Het diagnosticeren van de problemen bij een organisatie is stap één. Dat is bij het NFI voor een groot deel al gedaan met het MIT-rapport, een cultuurrapport en een eigen actueel MWO (medewerkerswaarderingsonderzoek). Desondanks kijken de directeuren zelf ook goed rond waar het schuurt. “Medewerkers zijn zelf al bezig met hoe ze beter als team kunnen opereren en samenwerken. Dat begint op klein niveau, dat vind ik prachtig om te zien”, laat De Vries weten.
Kansen benutten
De directeuren willen de medewerkers ondersteunen door richting te geven en te sturen, maar uiteindelijk moeten de mensen zelf in beweging komen. Het tweetal waardeert het als mensen kansen zien en die benutten.
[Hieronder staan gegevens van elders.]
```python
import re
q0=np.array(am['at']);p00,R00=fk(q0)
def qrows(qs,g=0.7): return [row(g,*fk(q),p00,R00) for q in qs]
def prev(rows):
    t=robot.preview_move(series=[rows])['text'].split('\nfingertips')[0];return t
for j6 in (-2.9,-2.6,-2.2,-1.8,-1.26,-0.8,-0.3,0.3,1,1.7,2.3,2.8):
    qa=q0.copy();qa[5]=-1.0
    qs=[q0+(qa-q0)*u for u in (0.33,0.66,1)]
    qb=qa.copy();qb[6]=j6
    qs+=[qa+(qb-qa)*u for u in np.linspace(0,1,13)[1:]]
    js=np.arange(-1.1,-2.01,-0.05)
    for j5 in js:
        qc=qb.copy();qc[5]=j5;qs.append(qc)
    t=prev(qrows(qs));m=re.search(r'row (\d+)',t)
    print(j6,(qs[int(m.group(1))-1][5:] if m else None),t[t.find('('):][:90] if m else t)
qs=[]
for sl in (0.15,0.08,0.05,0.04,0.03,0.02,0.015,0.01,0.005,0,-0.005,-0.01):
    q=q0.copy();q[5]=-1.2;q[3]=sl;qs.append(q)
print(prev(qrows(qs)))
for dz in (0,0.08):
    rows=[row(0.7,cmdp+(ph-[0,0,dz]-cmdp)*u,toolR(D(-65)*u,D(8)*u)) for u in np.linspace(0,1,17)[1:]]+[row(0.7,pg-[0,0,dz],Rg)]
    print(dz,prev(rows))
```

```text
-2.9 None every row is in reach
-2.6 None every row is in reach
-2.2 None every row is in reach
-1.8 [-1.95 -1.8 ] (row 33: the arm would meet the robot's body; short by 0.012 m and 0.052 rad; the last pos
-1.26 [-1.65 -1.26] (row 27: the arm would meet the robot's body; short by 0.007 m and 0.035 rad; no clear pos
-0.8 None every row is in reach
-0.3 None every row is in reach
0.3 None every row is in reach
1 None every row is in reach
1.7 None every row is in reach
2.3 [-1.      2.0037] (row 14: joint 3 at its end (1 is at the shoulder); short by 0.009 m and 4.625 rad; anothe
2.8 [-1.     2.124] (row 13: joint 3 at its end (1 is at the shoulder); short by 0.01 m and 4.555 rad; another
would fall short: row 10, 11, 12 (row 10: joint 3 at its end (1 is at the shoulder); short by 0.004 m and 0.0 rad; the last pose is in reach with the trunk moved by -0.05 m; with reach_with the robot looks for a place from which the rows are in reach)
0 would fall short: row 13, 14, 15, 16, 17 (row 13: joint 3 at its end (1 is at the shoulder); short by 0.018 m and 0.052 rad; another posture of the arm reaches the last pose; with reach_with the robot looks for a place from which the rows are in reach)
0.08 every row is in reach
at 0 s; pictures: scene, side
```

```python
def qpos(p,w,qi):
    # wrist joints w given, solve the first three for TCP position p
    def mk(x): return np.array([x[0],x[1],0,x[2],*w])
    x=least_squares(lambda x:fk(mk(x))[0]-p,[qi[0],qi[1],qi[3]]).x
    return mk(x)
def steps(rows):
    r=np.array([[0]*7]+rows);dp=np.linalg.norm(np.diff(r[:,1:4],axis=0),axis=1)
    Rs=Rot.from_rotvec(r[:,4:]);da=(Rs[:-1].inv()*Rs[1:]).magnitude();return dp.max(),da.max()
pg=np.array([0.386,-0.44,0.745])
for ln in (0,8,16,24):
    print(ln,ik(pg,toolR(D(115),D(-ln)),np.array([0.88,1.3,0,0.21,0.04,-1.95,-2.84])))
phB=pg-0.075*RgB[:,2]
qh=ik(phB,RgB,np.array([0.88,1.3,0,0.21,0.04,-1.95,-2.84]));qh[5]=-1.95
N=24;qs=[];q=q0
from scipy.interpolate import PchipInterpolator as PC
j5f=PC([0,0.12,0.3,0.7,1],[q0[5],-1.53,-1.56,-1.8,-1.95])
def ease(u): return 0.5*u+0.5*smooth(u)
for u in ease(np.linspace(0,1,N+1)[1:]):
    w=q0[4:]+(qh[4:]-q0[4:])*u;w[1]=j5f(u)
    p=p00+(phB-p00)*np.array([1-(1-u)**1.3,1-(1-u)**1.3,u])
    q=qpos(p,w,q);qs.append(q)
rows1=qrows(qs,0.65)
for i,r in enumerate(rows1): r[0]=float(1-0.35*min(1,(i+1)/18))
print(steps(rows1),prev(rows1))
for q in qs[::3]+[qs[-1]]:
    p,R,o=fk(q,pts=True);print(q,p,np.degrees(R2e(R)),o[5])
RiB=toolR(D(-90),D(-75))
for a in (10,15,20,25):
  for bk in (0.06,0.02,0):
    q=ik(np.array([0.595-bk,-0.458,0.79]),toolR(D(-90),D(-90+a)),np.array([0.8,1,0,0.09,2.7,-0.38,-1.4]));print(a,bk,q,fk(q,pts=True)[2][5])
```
Daar hoort bij dat medewerkers fouten moeten kunnen maken zonder dat ze daarop worden afgerekend als het mis gaat. “Een waardevolle les uit het MIT-rapport is verder dat mensen direct aan de bel kunnen trekken en dat wij daar ook gehoor aan geven en een veilige sfeer creëren. Zo wil ik graag dat we in de toekomst met elkaar omgaan”, aldus De Vries. Van Zaal mag het NFI vooral meer lef tonen. “Dat draagt ook bij aan onafhankelijkheid.”
De Vries en Zaal zullen er alles aan doen dat het NFI over vijf jaar nog steeds hét toonaangevende kennisinstituut is in het domein van de forensische opsporing en de vanzelfsprekende partner voor de opsporingsdiensten. “Dat ‘s ochtends bij het openslaan van de krant de mooie krantenkoppen weer in het oog springen. Dat is niet alleen onze hoop, maar onze ambitie.”